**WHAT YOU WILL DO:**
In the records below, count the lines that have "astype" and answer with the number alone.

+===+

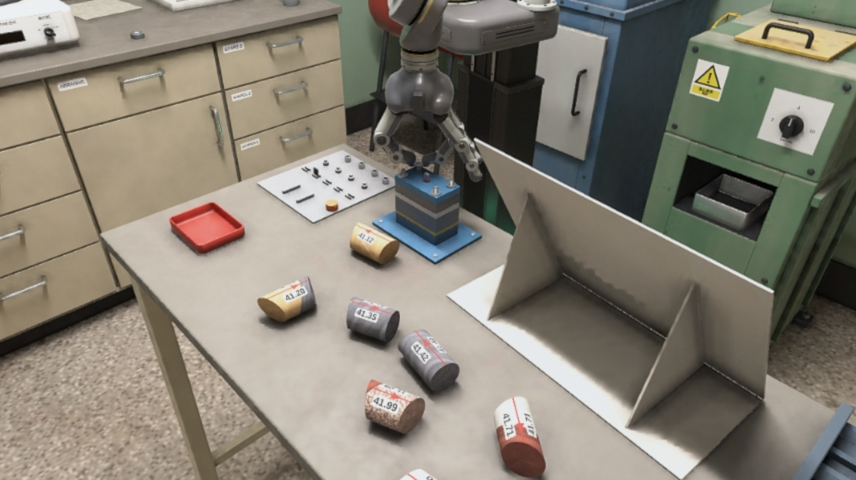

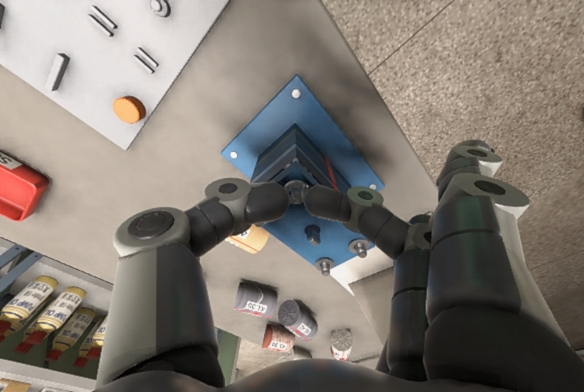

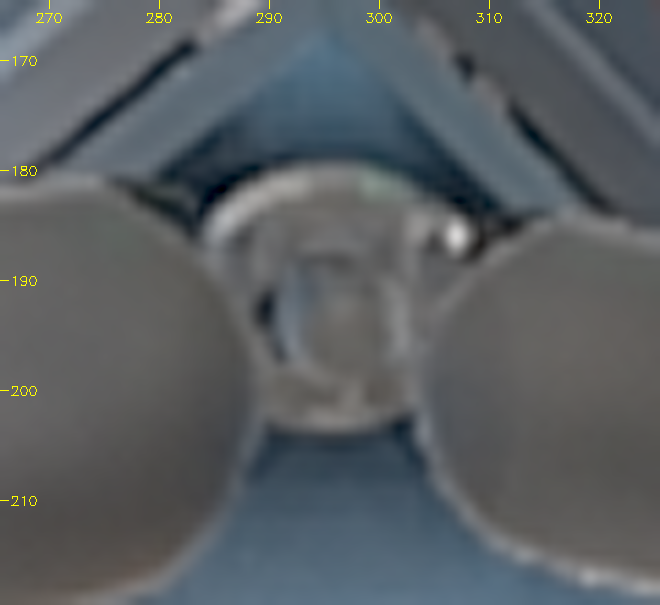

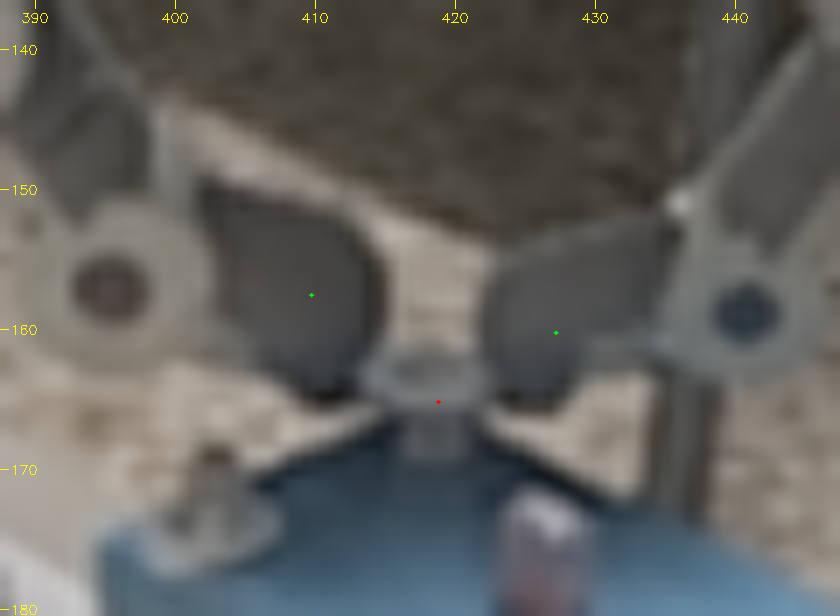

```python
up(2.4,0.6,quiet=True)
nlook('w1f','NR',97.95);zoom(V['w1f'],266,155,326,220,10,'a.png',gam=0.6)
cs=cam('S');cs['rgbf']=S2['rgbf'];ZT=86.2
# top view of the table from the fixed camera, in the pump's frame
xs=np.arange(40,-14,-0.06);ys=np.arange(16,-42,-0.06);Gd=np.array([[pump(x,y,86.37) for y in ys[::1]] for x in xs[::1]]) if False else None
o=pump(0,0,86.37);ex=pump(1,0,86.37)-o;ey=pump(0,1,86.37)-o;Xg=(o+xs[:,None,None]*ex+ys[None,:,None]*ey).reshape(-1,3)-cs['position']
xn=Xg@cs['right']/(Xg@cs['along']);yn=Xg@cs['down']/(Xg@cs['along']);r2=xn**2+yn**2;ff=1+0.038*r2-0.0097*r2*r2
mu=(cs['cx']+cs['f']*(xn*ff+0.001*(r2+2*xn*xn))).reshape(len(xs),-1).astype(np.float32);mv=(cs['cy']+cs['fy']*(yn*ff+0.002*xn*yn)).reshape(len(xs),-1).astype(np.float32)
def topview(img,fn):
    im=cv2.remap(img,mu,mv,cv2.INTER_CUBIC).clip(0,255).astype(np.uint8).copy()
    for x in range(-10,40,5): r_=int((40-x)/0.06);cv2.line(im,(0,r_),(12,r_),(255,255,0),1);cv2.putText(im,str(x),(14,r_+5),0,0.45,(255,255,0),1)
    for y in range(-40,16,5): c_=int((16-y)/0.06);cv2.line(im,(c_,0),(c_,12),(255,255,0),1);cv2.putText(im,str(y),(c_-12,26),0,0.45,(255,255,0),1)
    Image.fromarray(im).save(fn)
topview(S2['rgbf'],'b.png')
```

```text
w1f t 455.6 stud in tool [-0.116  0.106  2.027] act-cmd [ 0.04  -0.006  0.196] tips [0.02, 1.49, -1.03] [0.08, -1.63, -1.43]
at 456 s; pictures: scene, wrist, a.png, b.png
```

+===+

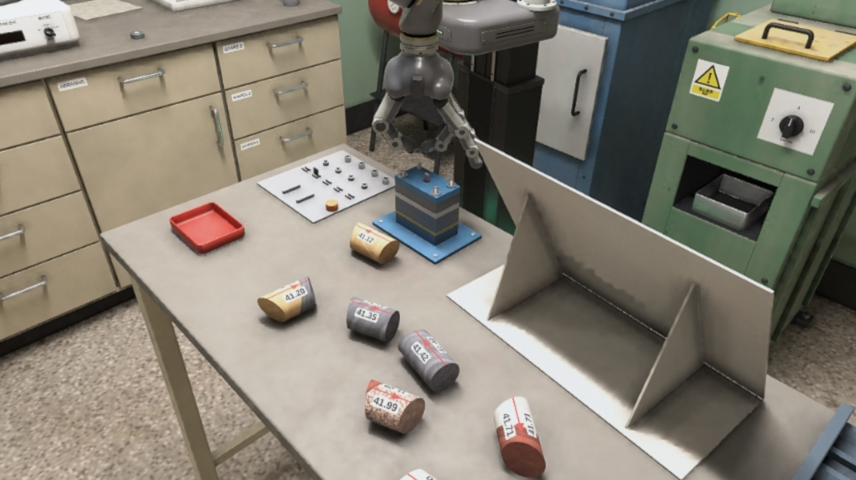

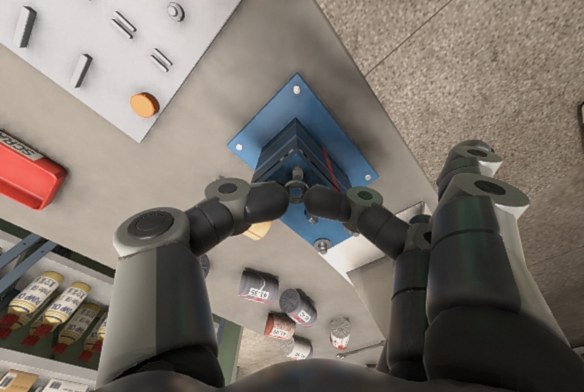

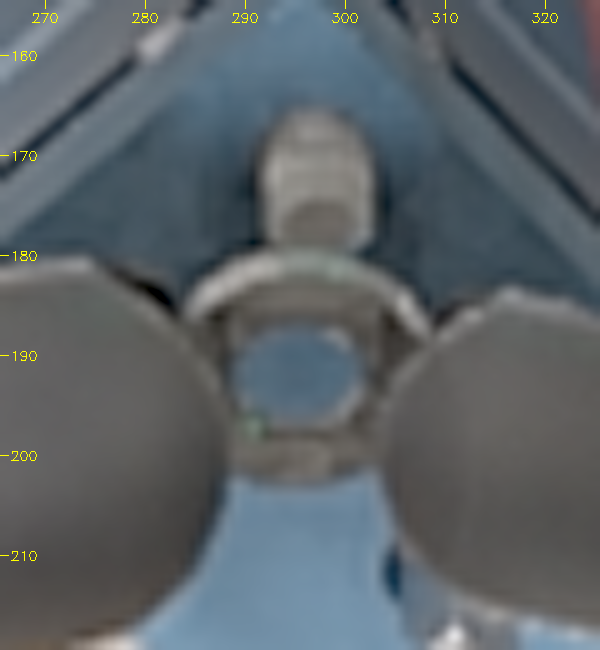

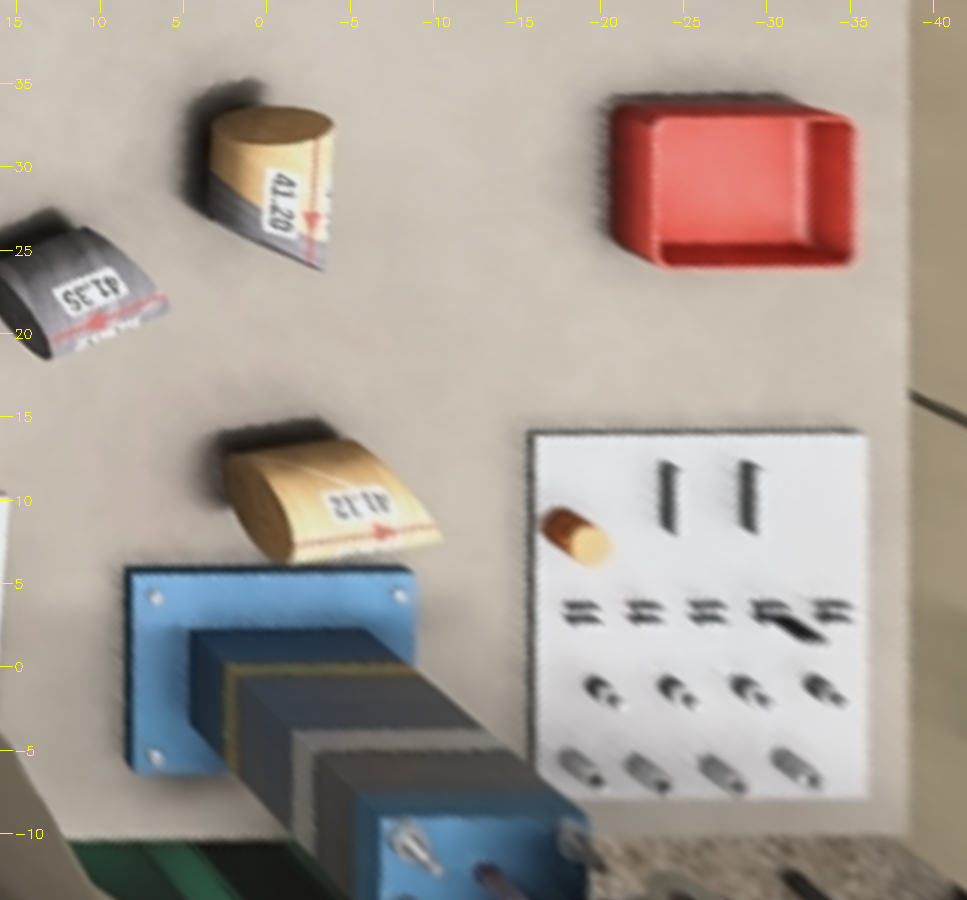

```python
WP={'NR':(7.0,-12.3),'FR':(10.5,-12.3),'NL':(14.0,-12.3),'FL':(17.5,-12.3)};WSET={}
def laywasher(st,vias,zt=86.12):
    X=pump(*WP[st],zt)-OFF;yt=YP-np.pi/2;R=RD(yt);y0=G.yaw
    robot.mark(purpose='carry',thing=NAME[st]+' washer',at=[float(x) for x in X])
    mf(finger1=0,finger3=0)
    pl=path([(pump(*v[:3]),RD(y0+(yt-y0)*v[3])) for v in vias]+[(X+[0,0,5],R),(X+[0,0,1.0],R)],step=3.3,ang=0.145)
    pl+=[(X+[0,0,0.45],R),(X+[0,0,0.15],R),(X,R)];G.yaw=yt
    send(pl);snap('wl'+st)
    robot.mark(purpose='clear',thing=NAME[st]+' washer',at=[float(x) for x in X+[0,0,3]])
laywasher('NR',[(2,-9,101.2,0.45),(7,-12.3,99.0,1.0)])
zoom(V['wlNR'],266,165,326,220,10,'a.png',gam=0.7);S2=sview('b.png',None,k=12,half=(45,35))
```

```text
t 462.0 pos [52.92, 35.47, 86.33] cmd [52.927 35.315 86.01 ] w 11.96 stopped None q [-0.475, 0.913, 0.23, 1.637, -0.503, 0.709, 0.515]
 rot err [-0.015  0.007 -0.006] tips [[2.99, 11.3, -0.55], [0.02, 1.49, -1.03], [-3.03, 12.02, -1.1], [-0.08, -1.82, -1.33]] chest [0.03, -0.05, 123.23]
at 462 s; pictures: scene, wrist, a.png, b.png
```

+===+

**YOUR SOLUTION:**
2